天寒地凍的天氣。為了這事,皇帝震怒之下殺了分管台州府的按察司僉事石魯。如今要是倭寇還是和前一次一樣打一票就走,他興許還能找藉口抗過去,但倘若倭寇衝殺進來濫殺一氣……他那是死定了!

“大人,大人,守城營的秦百戶來了!”

這明軍上下好幾等,第一等自然是京營京衛,之後才輪到分鎮邊地的各軍、備倭的衛所、屯田軍、罪餘充役軍等等,這守城營平日裡只管看守城門巡守城牆,根本談不上什麼戰鬥力。上海縣因為沒有城,這守城營的軍器配備倒是比那些城池的守軍強一些,但人數終究有限。這位秦百戶的軍職來自於世襲,平素沒打過仗,這會兒那煞白的臉色和張守約有得一拼。廝見過後,兩人面面相覷了一陣子,竟是同時冒出了一句話。

“大人看怎麼辦?”

聞聽此言,別說是兩個當事人愣了,就連四周圍的差役捕快等等也全都愣了。繼而便是面如土色。就在這邊大眼瞪小眼的時候,外頭又一個門子一陣風似的跑了過來,還不等站穩就上氣不接下氣地嚷嚷道:“大人,大人,外頭有……有人自稱是……是錦衣衛……”

要是平日裡遇著下屬這麼結結巴巴說話,張守約必定是劈頭蓋臉一陣訓斥上去,但此時聽到錦衣衛三個字,他卻好似抓著了救命的稻草,忙不迭地點頭道:“快,快去請那位大人進來……算了算了,我親自去迎,秦大人,咱們一起去,到時候那位大人問話也好有個準信。”

數年前倭寇來犯的那一回,秦百戶壓根連倭寇的影子都沒瞧見,這會兒只希望有個能做主的人,聞聽此言頓時把頭點得如同小雞啄米似的。和張守約並肩匆匆走到大門口,他就看到門前站著三個人,兩個護衛模樣的漢子腰挎佩刀,居中的那個年輕人則是手拿寶劍。雖說藉著燈籠的微光看不清人家的頭臉,但他好歹能看出人家並不慌張。

“誰是上海知縣?”

“下官正是上海知縣張守約!”

看到那個頭戴烏紗帽身穿官袍的中年人上前忙不迭地行禮,張越不禁皺了皺眉。在衙門口站了這麼一會,看到裡頭那院子裡一片亂哄哄的場景,他自然知道這縣衙已經亂了方寸。當下他也沒工夫說什麼客套話,直截了當地說:“既然倭寇來了,除了讓更夫沿街敲鑼示警。你還可還有其他應對方略?”

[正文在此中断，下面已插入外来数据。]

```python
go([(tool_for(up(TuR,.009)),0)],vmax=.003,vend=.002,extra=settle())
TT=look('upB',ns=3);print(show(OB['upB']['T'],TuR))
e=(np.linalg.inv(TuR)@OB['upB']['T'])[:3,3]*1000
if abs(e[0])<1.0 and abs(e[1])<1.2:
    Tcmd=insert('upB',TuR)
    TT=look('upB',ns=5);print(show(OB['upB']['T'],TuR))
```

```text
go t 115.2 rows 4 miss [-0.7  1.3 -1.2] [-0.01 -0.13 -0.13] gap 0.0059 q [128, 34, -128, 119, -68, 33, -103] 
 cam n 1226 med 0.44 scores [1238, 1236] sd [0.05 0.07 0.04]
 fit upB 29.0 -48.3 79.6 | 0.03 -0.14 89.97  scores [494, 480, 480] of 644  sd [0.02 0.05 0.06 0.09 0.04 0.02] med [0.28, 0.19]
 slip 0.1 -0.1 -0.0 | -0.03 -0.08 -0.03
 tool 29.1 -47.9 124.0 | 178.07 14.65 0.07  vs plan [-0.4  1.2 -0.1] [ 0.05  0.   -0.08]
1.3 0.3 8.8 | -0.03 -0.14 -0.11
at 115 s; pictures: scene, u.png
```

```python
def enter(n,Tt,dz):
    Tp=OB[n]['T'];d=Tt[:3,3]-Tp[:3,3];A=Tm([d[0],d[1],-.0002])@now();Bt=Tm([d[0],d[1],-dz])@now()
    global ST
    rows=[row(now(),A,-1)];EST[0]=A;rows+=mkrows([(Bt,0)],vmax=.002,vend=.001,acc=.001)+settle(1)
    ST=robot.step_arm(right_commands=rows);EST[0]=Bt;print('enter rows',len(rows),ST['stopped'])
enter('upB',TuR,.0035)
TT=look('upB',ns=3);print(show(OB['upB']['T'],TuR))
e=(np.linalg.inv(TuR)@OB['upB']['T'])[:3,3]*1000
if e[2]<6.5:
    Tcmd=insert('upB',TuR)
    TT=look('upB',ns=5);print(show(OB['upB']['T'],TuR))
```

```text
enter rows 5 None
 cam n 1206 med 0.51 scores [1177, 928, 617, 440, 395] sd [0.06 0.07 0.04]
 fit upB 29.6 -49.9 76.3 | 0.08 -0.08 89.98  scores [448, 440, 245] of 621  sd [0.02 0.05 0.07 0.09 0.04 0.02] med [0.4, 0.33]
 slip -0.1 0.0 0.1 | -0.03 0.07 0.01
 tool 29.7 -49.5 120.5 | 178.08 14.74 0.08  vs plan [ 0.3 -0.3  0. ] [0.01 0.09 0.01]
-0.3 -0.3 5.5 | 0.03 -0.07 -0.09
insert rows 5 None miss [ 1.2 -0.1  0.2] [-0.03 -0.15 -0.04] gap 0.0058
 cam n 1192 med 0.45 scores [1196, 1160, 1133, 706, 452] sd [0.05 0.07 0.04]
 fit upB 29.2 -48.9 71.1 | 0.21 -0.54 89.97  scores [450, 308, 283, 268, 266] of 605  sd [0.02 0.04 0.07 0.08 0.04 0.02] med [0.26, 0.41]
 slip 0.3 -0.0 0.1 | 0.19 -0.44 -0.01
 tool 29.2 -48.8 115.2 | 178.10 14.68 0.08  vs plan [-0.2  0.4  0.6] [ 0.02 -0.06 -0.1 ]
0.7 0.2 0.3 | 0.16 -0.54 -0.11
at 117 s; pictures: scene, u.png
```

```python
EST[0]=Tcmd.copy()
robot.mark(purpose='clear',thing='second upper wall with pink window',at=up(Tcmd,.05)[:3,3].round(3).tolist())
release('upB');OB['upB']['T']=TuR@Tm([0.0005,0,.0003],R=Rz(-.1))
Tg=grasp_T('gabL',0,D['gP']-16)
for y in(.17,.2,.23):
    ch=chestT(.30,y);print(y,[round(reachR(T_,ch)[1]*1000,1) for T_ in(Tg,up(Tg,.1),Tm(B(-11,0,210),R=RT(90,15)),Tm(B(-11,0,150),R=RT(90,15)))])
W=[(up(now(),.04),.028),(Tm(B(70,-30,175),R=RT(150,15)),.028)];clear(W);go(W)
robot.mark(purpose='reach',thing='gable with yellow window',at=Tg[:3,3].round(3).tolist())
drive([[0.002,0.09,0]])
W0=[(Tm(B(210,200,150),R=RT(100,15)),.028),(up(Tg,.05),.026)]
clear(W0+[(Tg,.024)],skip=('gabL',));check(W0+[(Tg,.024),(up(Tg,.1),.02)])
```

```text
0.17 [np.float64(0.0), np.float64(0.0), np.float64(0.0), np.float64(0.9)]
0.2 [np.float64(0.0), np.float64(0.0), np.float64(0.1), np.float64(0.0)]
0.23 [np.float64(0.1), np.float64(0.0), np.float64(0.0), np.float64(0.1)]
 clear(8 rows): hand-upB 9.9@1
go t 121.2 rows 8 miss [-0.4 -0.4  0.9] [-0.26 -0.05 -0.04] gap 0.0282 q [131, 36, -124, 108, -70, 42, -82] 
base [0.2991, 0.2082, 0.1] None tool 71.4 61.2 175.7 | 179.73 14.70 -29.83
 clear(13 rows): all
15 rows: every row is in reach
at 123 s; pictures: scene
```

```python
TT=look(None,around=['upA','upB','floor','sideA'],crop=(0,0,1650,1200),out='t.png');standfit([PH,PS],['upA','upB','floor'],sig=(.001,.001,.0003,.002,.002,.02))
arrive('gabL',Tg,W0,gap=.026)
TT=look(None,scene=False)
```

“下官……”張守約臉上紅了紅,隨即就索性豁了出去,“巧婦難為無米之炊,下官這整個縣衙的差役捕快總共也就三十幾個人,守城營的兵卒大約也就是百多人上下。這位是守城營秦百戶,大人不相信可以問他。”

眼見張守約這會兒竟是把皮球直接踢到了自己這兒,那秦百戶登時在心裡大罵了起來,旋即便小心翼翼地答道:“大人,咱們這守城營只有百多號人,因為沒有城牆,平日裡訓練也少,就算全部拉出來和倭寇只怕也沒得拼。沿海既然有好幾個衛所,若有倭寇上岸,他們責無旁貸,咱們也只能儘儘人事而已……”

聽到這秦百戶如此說,張越不禁大怒,但此時此刻他能夠依靠的也就是守城營這上百個人,因此不得不給他們打氣:“我在吳巷老街只用了五個人就格殺了十幾個來犯倭寇,足可見這倭寇沒什麼好怕的。據我審訊了唯一的一個活口,他坦白說上岸的就他們幾個人,其他倭寇聚集在大衢山和羊山一帶,今夜必定來犯。守城營不能單單盡人事,而張知縣也不要一味說什麼巧婦難為無米之炊的話!沿海四個衛所不是虛設,海上有船就必定有火光,他們的瞭望哨不是用來吃乾飯的,一定會派兵迎擊,哪怕有幾個漏網之魚過來也是有限。”